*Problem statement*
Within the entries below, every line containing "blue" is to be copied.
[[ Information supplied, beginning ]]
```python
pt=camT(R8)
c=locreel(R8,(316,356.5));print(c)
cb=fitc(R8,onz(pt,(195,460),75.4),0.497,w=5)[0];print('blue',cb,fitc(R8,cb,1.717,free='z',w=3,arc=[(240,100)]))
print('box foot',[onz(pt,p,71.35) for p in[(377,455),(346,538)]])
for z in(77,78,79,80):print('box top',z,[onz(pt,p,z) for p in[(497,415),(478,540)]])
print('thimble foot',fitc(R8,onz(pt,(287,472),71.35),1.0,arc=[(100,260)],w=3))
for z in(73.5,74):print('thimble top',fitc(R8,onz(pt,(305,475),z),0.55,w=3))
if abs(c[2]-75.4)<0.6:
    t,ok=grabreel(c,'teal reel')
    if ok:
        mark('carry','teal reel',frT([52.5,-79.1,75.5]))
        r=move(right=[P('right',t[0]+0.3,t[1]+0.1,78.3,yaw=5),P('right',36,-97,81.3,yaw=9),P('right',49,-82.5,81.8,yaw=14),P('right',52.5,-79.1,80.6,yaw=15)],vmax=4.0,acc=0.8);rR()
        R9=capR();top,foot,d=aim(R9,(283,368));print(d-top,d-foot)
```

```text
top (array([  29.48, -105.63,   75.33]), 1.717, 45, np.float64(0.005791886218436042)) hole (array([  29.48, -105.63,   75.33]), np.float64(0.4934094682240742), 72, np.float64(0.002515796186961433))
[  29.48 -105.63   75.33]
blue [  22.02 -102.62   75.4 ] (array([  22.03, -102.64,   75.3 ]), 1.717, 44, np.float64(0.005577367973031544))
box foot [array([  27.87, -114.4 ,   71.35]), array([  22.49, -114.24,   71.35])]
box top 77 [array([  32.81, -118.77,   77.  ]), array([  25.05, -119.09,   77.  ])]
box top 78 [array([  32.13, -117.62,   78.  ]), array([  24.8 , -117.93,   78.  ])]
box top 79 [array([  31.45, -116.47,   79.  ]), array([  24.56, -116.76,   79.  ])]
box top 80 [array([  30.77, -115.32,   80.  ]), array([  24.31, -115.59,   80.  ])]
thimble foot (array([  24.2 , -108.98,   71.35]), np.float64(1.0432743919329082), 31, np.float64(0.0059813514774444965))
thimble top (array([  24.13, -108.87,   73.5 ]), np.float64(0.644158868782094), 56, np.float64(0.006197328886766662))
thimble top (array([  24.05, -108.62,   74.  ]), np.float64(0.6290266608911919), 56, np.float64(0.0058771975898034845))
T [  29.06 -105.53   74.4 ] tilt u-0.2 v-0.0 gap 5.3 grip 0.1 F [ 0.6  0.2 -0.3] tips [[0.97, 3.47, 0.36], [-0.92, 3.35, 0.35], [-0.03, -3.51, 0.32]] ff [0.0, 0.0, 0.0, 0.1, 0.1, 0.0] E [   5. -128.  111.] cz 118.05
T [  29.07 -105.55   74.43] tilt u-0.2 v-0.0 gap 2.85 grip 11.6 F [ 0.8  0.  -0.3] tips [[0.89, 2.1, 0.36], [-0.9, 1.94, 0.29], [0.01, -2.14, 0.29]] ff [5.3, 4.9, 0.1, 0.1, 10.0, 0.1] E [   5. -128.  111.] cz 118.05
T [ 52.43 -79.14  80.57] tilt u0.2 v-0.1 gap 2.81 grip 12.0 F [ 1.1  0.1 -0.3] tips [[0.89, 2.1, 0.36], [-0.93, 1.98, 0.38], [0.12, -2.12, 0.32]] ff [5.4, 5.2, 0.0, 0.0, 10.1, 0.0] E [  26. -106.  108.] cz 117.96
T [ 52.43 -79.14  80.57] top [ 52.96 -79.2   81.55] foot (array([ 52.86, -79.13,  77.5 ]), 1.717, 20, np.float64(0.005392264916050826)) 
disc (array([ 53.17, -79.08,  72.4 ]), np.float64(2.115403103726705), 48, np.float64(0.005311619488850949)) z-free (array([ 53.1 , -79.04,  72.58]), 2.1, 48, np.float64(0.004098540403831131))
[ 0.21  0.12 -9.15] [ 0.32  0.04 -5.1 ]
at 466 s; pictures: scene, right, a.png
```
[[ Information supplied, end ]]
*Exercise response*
cb=fitc(R8,onz(pt,(195,460),75.4),0.497,w=5)[0];print('blue',cb,fitc(R8,cb,1.717,free='z',w=3,arc=[(240,100)]))
blue [  22.02 -102.62   75.4 ] (array([  22.03, -102.64,   75.3 ]), 1.717, 44, np.float64(0.005577367973031544))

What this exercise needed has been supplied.